Strengthen means to make strong by establishing, fortifying, hardening, and increasing. Each of these words could easily have its own article, but their collective weight challenges leaders to take future leaders to a stronger or deeper place. To do so, leaders must know the future leader’s strengths and weaknesses to challenge and grow appropriately. Strengthening work, however, is not easy work. There will be times when the leader needs to challenge an unwilling recipient. There will be times when patience will be required as God’s work in the future leader is incomplete or presently insufficient. There will be times when the future leader would rather remain in weakness. As difficult as these scenarios can be, none of them remove the leader's responsibility to strengthen. The kingdom's work is far too important, and the leader needs to model a resolve to strengthen others, regardless of difficulty.

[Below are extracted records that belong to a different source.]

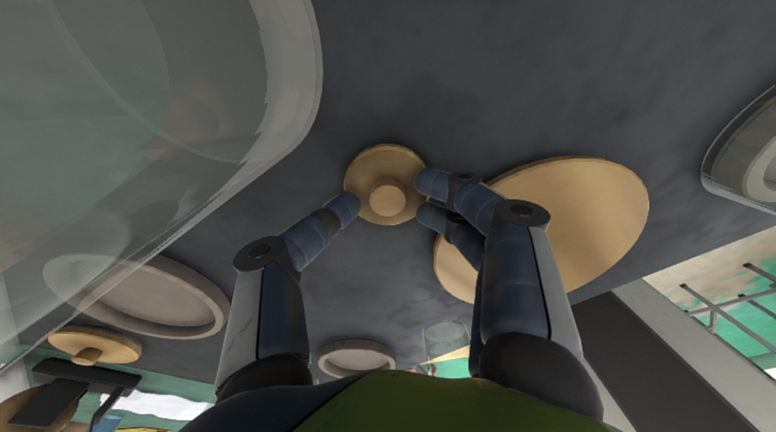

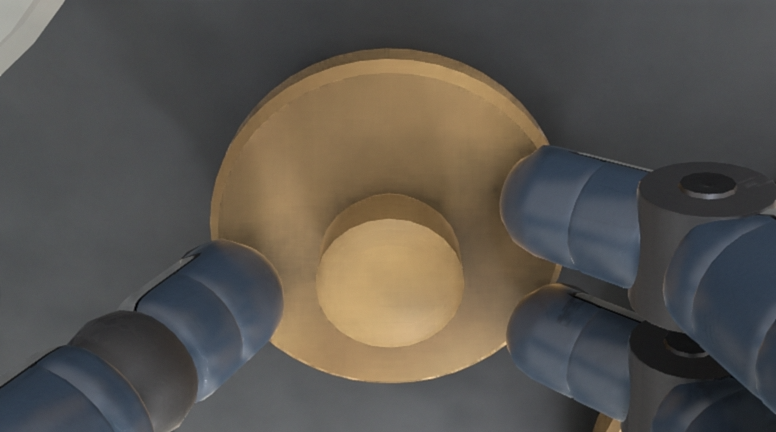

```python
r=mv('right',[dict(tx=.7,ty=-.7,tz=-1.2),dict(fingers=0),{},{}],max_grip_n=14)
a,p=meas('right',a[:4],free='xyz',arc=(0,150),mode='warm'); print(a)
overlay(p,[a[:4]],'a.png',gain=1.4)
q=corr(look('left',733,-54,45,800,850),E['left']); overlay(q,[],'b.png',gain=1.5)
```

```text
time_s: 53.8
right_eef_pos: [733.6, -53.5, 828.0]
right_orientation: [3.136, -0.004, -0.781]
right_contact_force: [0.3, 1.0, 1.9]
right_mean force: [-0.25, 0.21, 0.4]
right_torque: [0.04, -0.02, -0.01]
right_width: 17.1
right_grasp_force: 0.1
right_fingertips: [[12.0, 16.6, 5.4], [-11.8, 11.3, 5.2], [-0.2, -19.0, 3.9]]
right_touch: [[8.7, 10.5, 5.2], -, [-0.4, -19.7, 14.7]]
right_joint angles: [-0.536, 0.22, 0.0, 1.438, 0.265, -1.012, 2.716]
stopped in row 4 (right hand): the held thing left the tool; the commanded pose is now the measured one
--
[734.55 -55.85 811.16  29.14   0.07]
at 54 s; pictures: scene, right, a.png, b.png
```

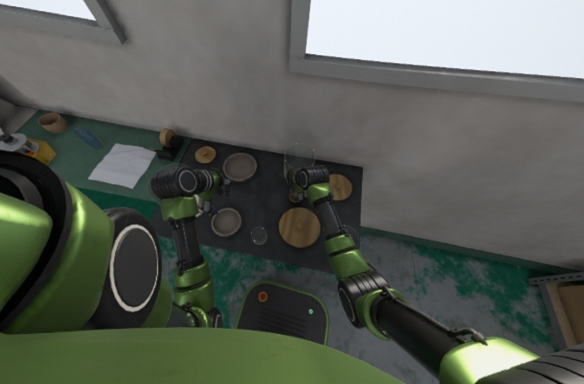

Similarly, encourage means giving support, confidence, and hope.  To encourage means the leader imparts courage. It is a worthless pursuit to be strong and yet not have the courage to employ that strength or resolve. The word “paper tiger” comes to mind. There are far too many instances where leadership capacity is not the problem, but leadership resolve most definitely is. Godly leaders teach others to pursue, persist, and promote Christ and His kingdom - all of which will eventually require courage. We must be courageous to act with the strength we have been given. Godly leaders should be about the business of imparting courage to those under our care. 

How do we do so? Godly leadership demands that reliance on self is avoided at all costs. Ministries do not function on self-strength or courage. Godly leaders teach and model insufficiency despite having great ability. How, specifically, do we model that? Perhaps the easiest way is to pray. When is the last time you clearly prayed for your potential next-in-line leader? Jesus did. His prayer in John 17 was for His disciples. Jesus prayed for Peter that his strength not fail. Jesus then shared that with him (Luke 22:32). Prayer sets a rhythm and tangible example of dependence upon the Lord to those you lead. If you are not praying for your leadership and the leadership of others - do so today.

Godly leaders also remind future leaders that the Lord’s presence and the strength that comes from it is the sustaining foundation of ministry. Both Joshua and Solomon were reminded to be strong and courageous not because of their incredible talents, but because the Lord would be with them. They were reminded that God was with their predecessors and He would be with them. We are reminded of the same. Christ shared with his followers that He would be with them always (Mat 28:20). He was with Stephen when he faced the brutal death of stoning, and He now sits on the throne to make intercession for each of us (Acts 7:56, Heb 7:25). God encourages and strengthens His children and reminds us that we will reap if we faint not (Gal 6:9,10). Christian leaders should do the same. We simply should not know why we should strengthen and encourage, but we should be about the business of doing so. Let that work begin today and may God receive the glory as you do.